As he said the words which he had come there to say he was conscious of a certain sinking feeling. They had not behind them that firmness of conviction which a case of this kind demanded. A fretted feeling that for once in his life he had allowed himself to be rushed lurked in the uneasy recesses of his mind. What had seemed not only possible but final last night was no longer so. In this office, devoted for a hundred and fifty years to the service of the law—under the authoritative gaze of the latest of a line of respectable solicitors, it was extremely difficult to resist the horrid supposition that Allan Grover in a fit of jealousy might quite easily have been telling the tale. That the boy had been infatuated with Catherine Welby and bitterly jealous of his employer, and that he was now nearly beside himself with grief, were self-evident facts.

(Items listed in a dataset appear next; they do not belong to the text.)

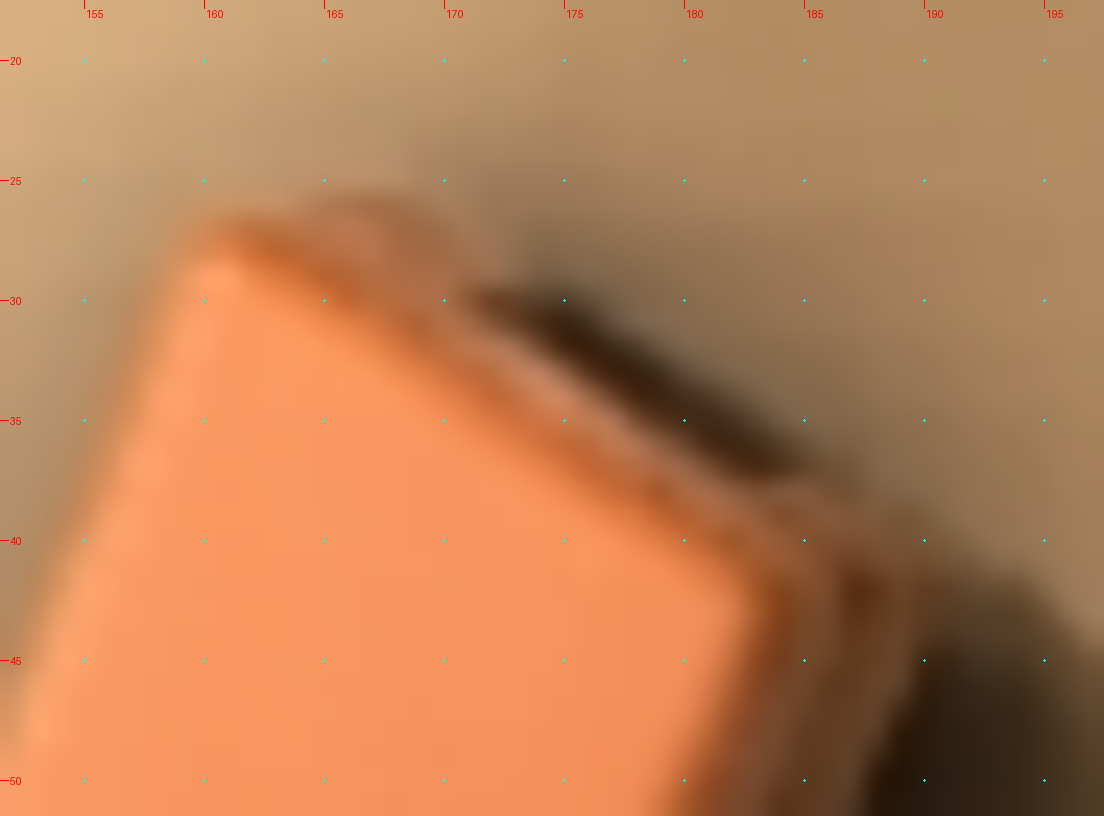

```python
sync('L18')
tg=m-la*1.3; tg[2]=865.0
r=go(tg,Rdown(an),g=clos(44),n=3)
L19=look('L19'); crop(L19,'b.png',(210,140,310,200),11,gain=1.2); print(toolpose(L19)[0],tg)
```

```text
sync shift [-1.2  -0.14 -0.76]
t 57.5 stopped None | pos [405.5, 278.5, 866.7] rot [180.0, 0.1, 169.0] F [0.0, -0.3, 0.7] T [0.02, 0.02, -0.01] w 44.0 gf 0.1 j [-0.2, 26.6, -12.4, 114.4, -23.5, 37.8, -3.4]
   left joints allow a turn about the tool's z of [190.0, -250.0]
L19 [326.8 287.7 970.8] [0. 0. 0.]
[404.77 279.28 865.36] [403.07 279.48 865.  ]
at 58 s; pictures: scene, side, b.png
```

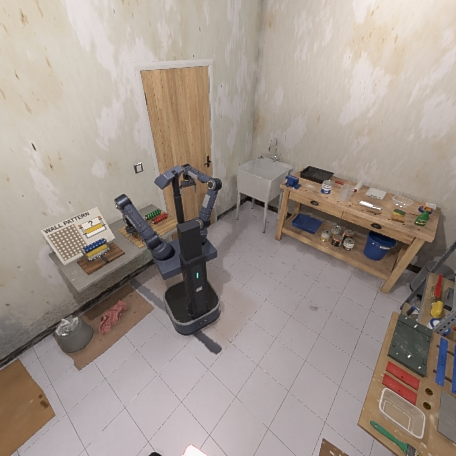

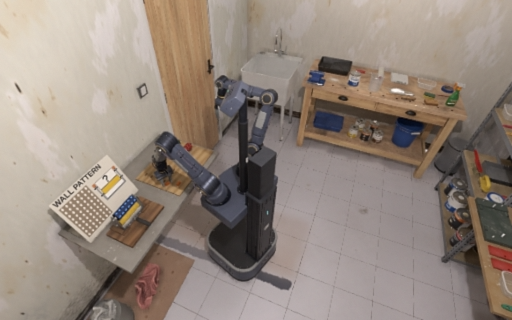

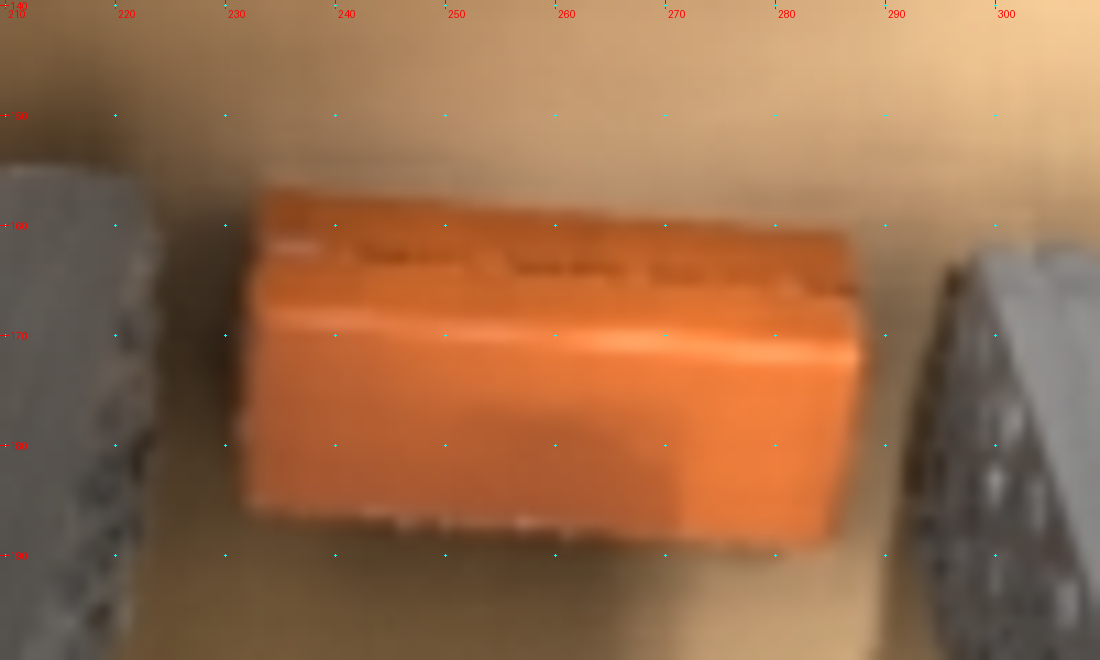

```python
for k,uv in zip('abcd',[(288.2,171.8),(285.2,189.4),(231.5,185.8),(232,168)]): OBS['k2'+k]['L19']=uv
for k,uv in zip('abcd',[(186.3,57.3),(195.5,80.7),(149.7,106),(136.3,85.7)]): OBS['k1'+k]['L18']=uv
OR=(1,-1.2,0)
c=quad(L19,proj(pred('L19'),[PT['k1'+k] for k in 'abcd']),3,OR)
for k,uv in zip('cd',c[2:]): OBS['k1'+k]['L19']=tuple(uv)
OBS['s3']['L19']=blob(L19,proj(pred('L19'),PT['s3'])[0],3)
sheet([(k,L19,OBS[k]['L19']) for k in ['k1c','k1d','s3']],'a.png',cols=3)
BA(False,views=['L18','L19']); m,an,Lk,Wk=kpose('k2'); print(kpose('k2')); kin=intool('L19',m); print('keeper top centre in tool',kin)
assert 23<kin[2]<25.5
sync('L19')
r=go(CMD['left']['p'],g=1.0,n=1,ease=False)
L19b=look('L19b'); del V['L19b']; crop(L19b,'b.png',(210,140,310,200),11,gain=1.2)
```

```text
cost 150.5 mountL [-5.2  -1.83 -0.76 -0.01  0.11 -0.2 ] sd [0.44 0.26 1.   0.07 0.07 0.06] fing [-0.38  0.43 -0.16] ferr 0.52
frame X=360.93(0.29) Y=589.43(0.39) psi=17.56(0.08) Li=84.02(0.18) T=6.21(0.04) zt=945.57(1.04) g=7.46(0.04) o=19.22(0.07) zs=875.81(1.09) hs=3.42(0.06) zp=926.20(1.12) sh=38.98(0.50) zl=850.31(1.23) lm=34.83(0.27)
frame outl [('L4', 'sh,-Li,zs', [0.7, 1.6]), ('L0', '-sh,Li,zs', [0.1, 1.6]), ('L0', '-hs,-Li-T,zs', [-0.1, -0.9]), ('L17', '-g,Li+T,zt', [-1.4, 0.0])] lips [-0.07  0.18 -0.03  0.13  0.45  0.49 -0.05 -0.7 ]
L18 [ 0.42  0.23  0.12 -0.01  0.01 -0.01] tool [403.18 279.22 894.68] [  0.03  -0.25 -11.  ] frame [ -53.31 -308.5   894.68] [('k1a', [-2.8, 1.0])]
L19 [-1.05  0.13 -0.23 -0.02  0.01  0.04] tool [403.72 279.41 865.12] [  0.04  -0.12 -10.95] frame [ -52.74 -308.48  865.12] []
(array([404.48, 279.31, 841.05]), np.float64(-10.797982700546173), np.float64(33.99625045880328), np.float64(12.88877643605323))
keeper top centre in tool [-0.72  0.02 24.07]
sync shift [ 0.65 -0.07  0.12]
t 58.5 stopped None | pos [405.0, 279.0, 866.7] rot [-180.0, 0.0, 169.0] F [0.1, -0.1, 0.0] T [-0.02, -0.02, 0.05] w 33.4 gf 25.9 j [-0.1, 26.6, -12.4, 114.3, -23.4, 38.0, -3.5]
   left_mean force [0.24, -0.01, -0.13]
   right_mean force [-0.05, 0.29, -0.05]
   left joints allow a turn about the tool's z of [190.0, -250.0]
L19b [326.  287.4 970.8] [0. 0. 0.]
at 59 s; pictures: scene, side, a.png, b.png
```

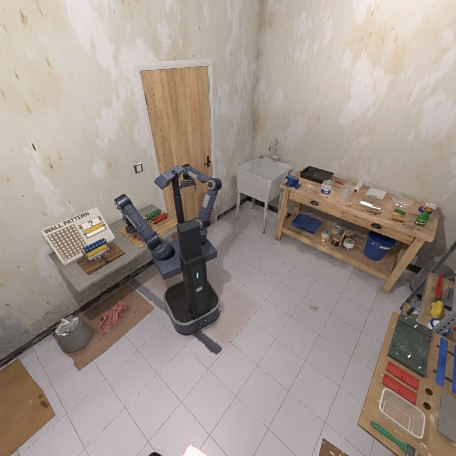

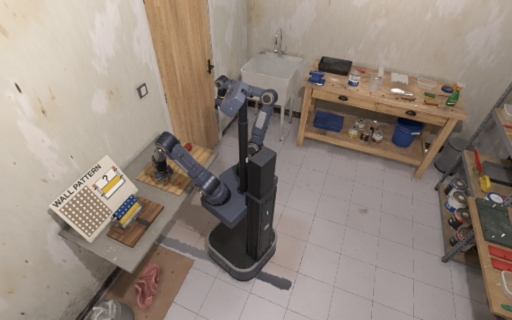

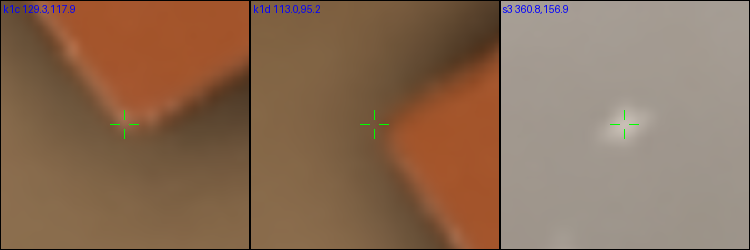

They were, indeed, the very basis of his story. In the momentary silence which followed March’s statement these facts offered very little encouragement.

As the moment passed, Mr. Holderness’s colour was seen to deepen alarmingly. He said in an incredulous voice,

“My conversation with Mrs. Welby was overheard?”

“Yes.”

“May I ask how, and by whom?”

Receiving no answer, he leaned forward and said in a voice vibrant with anger,

“No doubt the person who obliged you with the number of my car! An eavesdropping clerk with his ear to the keyhole—a young man who had made himself such a nuisance to Mrs. Welby that she had had to ask him to discontinue his visits! She spoke of the matter to me, and in her kindness begged me to take no notice of it. She had been good to the young man, lending him books and helping him to improve himself, and now as soon as she is dead this is the return he makes—to throw mud upon her name!”

Randal March said, “In his account of the conversation he stated that he heard Mrs. Welby tell you that she returned to Melling House just after ten o’clock on Wednesday night. She did not go in, because you were there. According to Allan Grover’s statement she said that you were engaged in a violent quarrel with James Lessiter, that he was accusing you of having misappropriated money entrusted to you by his mother, and that he was declaring his intention of taking proceedings against you. Grover states that, according to what he heard Mrs. Welby say, she then gave up any idea of seeing Lessiter herself and returned to the Gate House.”